La réglementation environnementale en Nouvelle-Calédonie relève de la compétence des provinces.

Depuis 2009, nous disposons en Nouvelle-Calédonie de Codes de l’Environnement pour les provinces Nord et Sud. Pour la province des Iles Loyauté, dans l’attente de la parution d’un Code de l’Environnement, des textes spécifiques réglementent la gestion des ressources et espaces naturels, les ICPE, les déchets, l’assainissement des eaux usées, etc.

Les Codes régissent ainsi :

  • La protection du patrimoine naturel (aires protégées, espèces envahissantes, etc.)
  • La gestion des ressources naturelles (coupe de bois, chasse, pêche, carrières)
  • La prévention des pollutions et des nuisances (ICPE, déchets, pollutions divers, défrichements)

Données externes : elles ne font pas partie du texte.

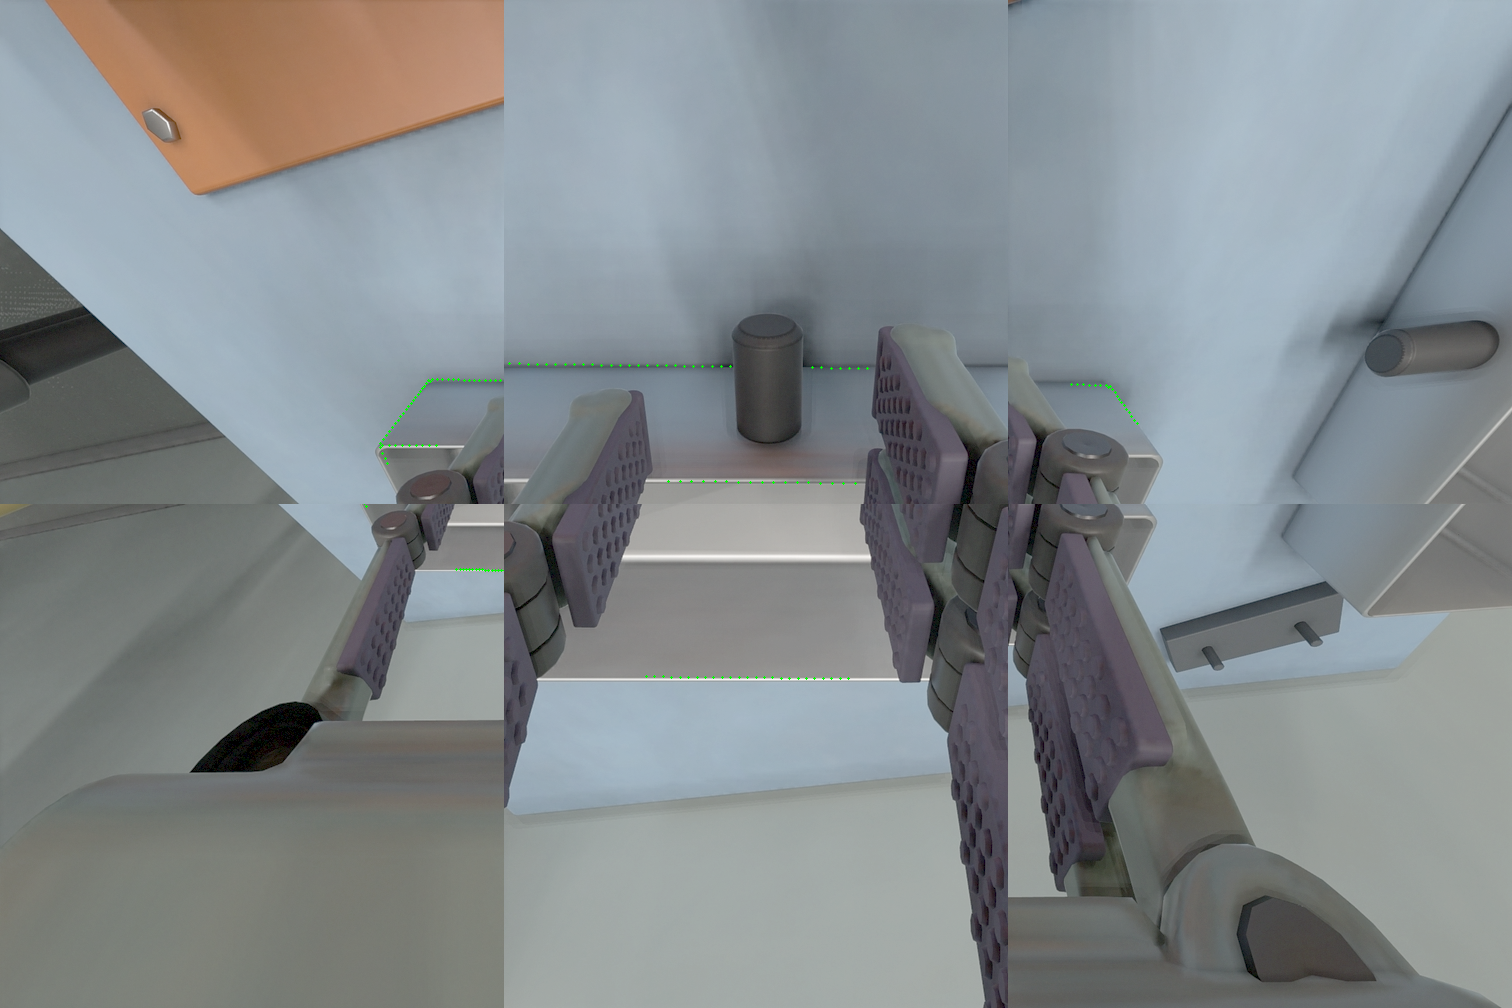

Les administrations concernées :

  • Province Sud : Direction de l’Environnement (DENV)
  • Province Nord : Direction du Développement Economique et de l’Environnement (DDEE)
  • Province des Iles : Service Environnement de la Direction de l’Equipement et de l’Aménagement

Télécharger la réglementation environnementale de la province des Iles Loyauté ici
Télécharger les Codes de l'environnement des deux autres provinces :


Les Installations Classées pour la Protection de l'Environnement

Qu'est-ce qu'une ICPE ?

Il s'agit d'une installation qui peut présenter des dangers ou des inconvénients pour :

  • la commodité du voisinage,
  • la santé, la sécurité, la salubrité publiques,
  • l’agriculture,
  • la protection de la nature et de l’environnement,
  • la conservation des sites et monuments.

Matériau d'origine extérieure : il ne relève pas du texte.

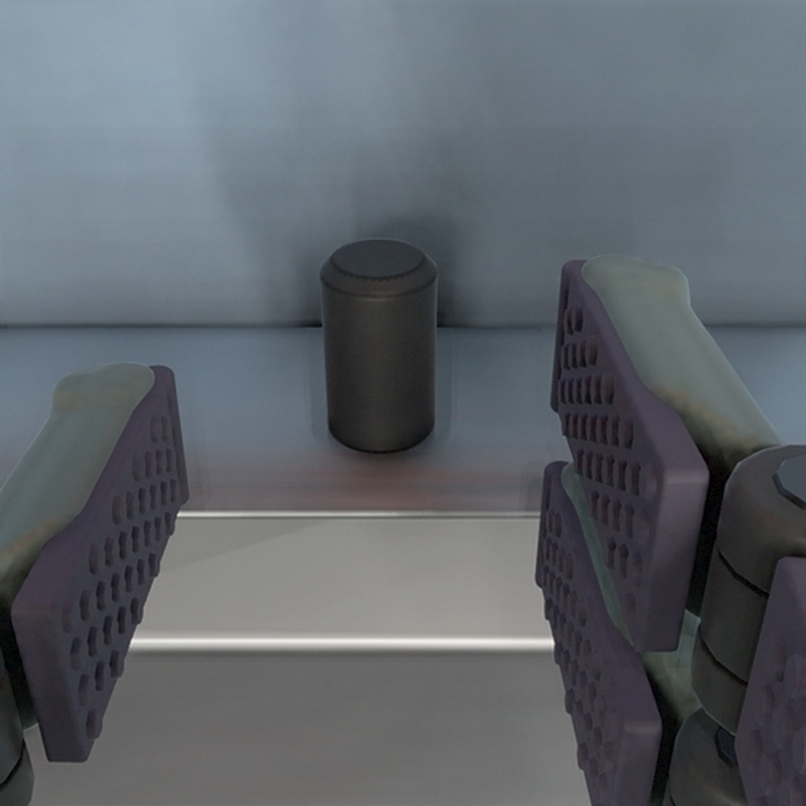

Une nomenclature définit deux seuils qui commandent le statut administratif de l’installation : la déclaration et l’autorisation.

Votre entreprise est-elle une ICPE ?

La liste qui suit n’est pas exhaustive, mais présente les principales activités concernées par la réglementation ICPE :

  • métiers de l'automobile
  • entretien et réparation navale
  • imprimerie-photographie
  • laveries – blanchisseries – teintureries
  • métiers de bouche (atelier de préparation ou conservation des denrées alimentaires, production d’alcools de bouche)
  • travail des métaux
  • travail du bois
  • peinture
  • traitement de surface de matériaux / polissage
  • travail de la pierre ou autres minéraux
  • fonderie
  • savons et huiles essentielles
  • déchets et engrais

Quelles sont les règlementations applicables ?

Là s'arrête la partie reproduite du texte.